9. The testing system module of claim 8, wherein said first robot and said second robot are xyz orthogonal robots, which could be moved along X axis, Y axis, and Z axis that the three axes are perpendicular each other.

10. The testing system module of claim 8, wherein further comprises a movement driver, which is used to be connected with said control system, said first robot and said second robot; and said first robot and said second robot is moved by said movement driver which is controlled by said control system.

11. The testing system module of claim 8, wherein further comprises a shielding case, which is used to cover said first robot, said second robot, and said printed circuit board to reduce outside electromagnetic interference.

12. The testing system module of claim 11, wherein material of said shielding case comprises metal.

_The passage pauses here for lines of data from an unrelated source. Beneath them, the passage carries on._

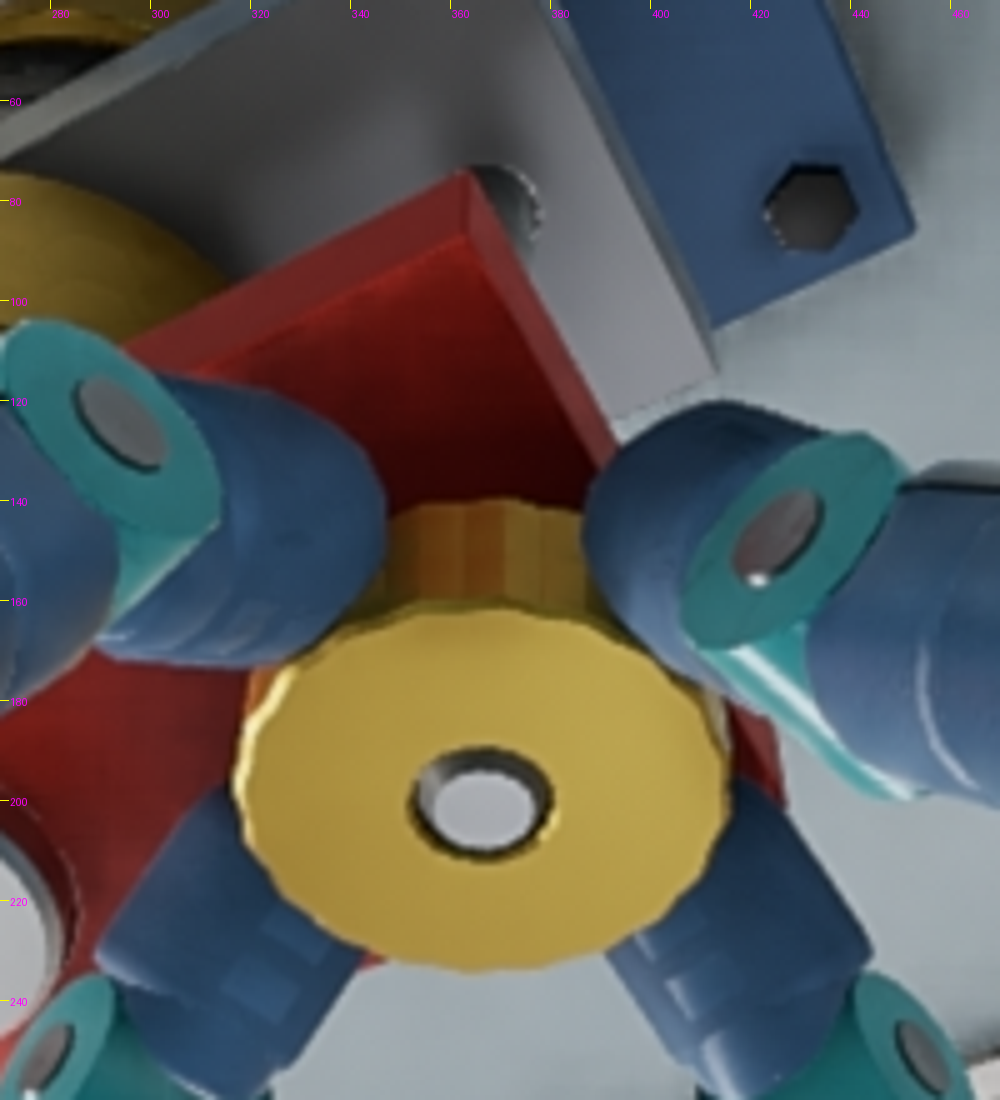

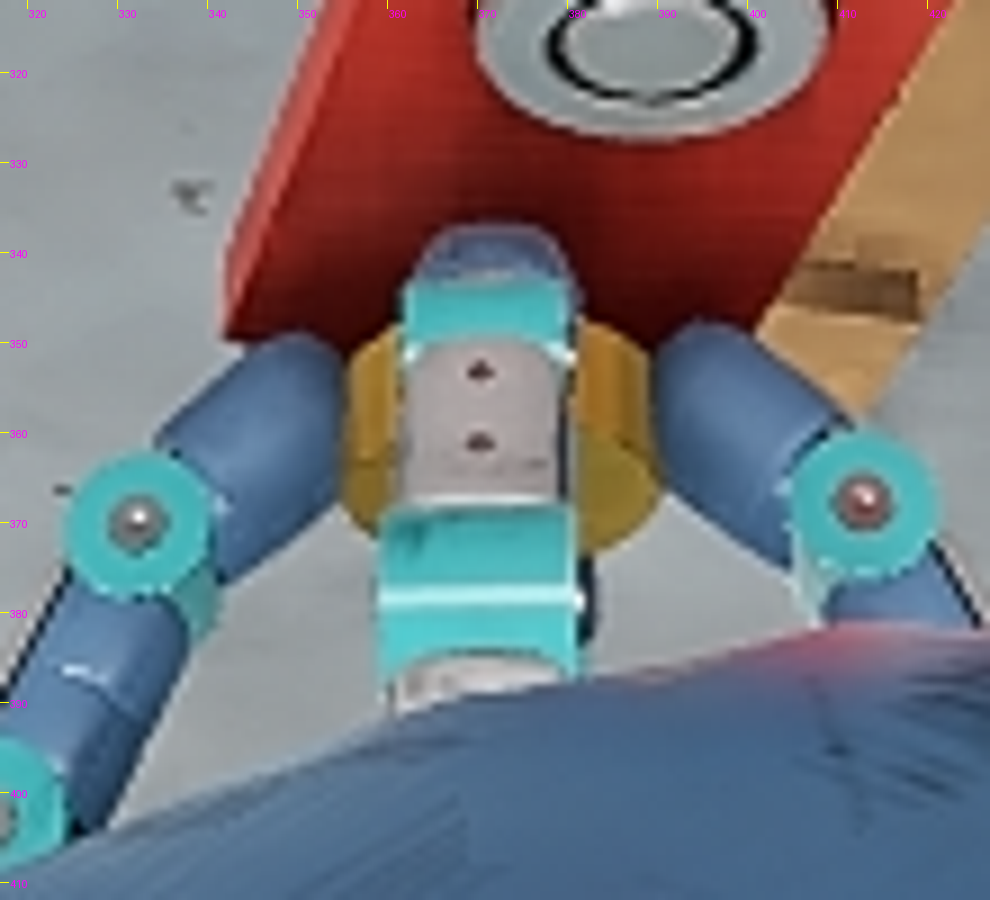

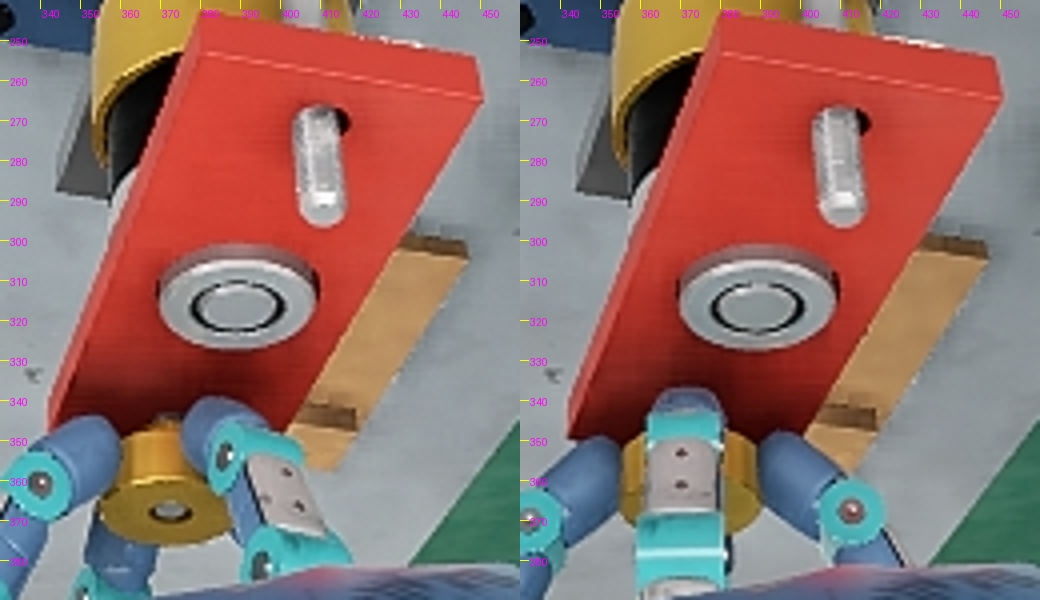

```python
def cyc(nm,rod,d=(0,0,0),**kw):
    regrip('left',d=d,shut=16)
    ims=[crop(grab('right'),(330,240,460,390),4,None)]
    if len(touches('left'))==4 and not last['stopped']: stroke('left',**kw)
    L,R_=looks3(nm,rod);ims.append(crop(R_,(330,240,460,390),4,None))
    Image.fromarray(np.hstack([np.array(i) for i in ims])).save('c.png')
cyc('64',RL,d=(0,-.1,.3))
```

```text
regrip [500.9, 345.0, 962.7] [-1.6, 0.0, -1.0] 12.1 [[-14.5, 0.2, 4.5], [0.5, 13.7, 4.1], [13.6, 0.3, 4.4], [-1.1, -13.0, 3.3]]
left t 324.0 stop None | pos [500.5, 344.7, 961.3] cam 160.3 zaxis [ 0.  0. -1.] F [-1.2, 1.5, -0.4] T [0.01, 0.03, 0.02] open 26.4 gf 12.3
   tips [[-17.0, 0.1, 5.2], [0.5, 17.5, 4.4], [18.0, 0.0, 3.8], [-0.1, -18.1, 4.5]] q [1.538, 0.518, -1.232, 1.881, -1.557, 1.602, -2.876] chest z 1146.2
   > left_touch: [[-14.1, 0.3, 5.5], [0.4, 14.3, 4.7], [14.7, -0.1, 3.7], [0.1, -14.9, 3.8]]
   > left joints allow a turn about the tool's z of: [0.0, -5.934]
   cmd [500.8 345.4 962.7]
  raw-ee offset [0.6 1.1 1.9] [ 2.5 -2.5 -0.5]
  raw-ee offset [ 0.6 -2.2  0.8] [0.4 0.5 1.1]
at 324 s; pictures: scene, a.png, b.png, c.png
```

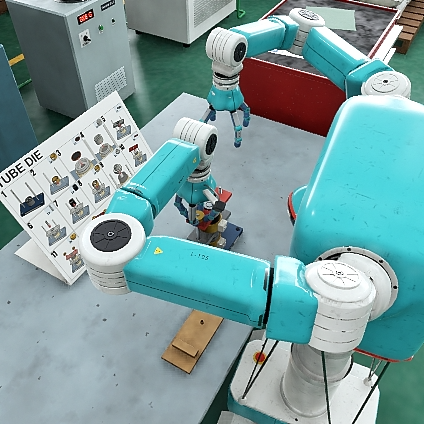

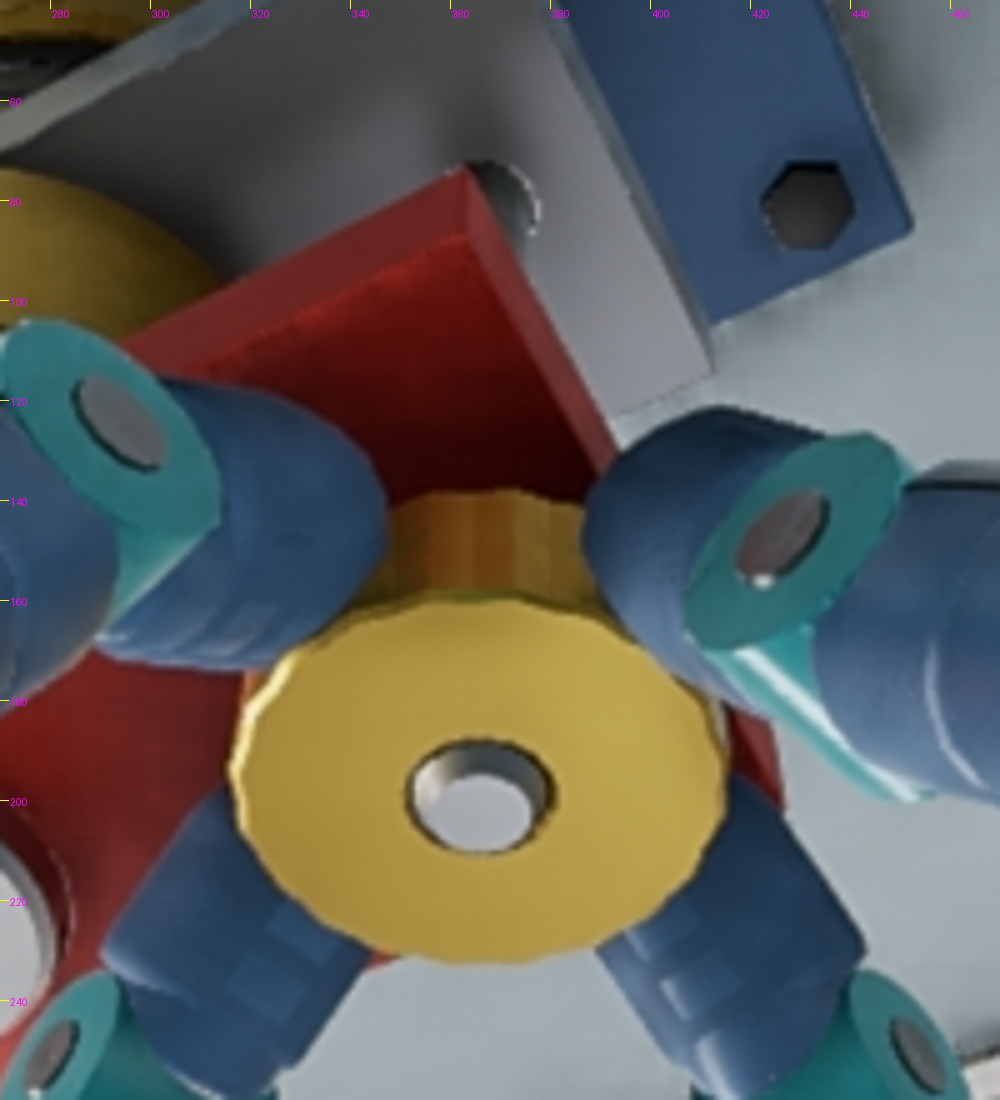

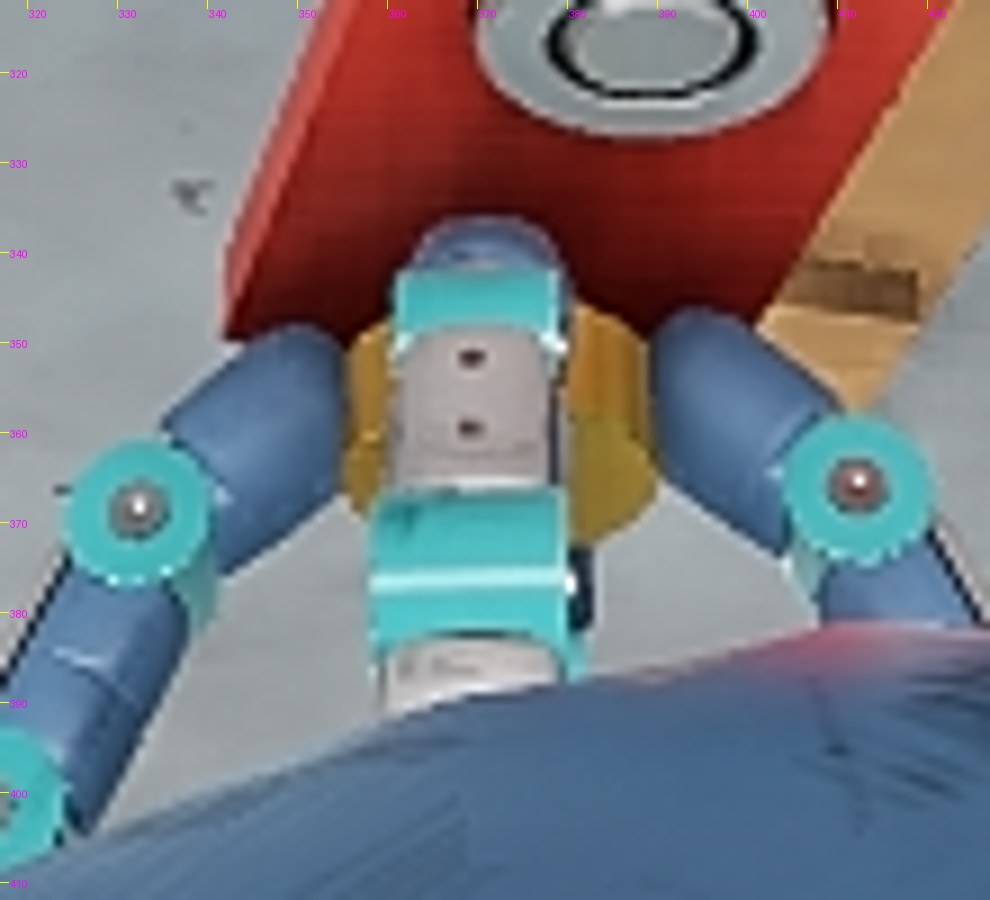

13. The testing system module of claim 8, wherein further comprises a plurality of signal transmission lines which is used to connect said meter with said pogo pins.

14. The testing system module of claim 13, wherein said signal transmission lines are covered by a metal layer, which is used to avoid outside electromagnetic interference.

15. The testing system module of claim 8, wherein said control system communicates with said meter using a transfer protocol.

16. The testing system module of claim 8, wherein said meter comprises a source meter.

17. A testing system module for testing extreme low leakage current of printed circuit board, comprising:

a flying probe test equipment, having a first pogo pin and a second pogo pin, wherein said first and second pogo pins are used to connect and test said printed circuit board; and

a source meter, which is operatively connected with said first and second pogo pins; and a voltage source for testing said printed circuit board is provided to said first and second pogo pins by said source meter, and leakage current data tested by said first and second pogo pins are received and displayed by said source meter, wherein said source meter could measure nano-ampere level leakage current.

18. The testing system module of claim 17, wherein said flying probe test equipment further comprises a first robot and a second robot, which are connected to said first pogo pin and said second pogo pin respectively.

19. The testing system module of claim 18, wherein said first robot and said second robot are xyz orthogonal robots, which could be moved along X axis, Y axis, and Z axis that the three axes are perpendicular each other.

20. The testing system module of claim 18, wherein further comprises a control system, which is used to be connected with said source meter, said first robot and said second robot; and said first robot and said second robot is moved by a movement driver which is controlled by said control system.

21. The testing system module of claim 20, wherein said control system is transferred to said meter by transfer protocol.

22. The testing system module of claim 17, wherein said printed circuit board comprises a 2-side printed circuit board.

23. The testing system module of claim 17, wherein two printed circuit boards could be tested at the same time by said testing system module if the one-end testing point of said printed circuit boards is grounded.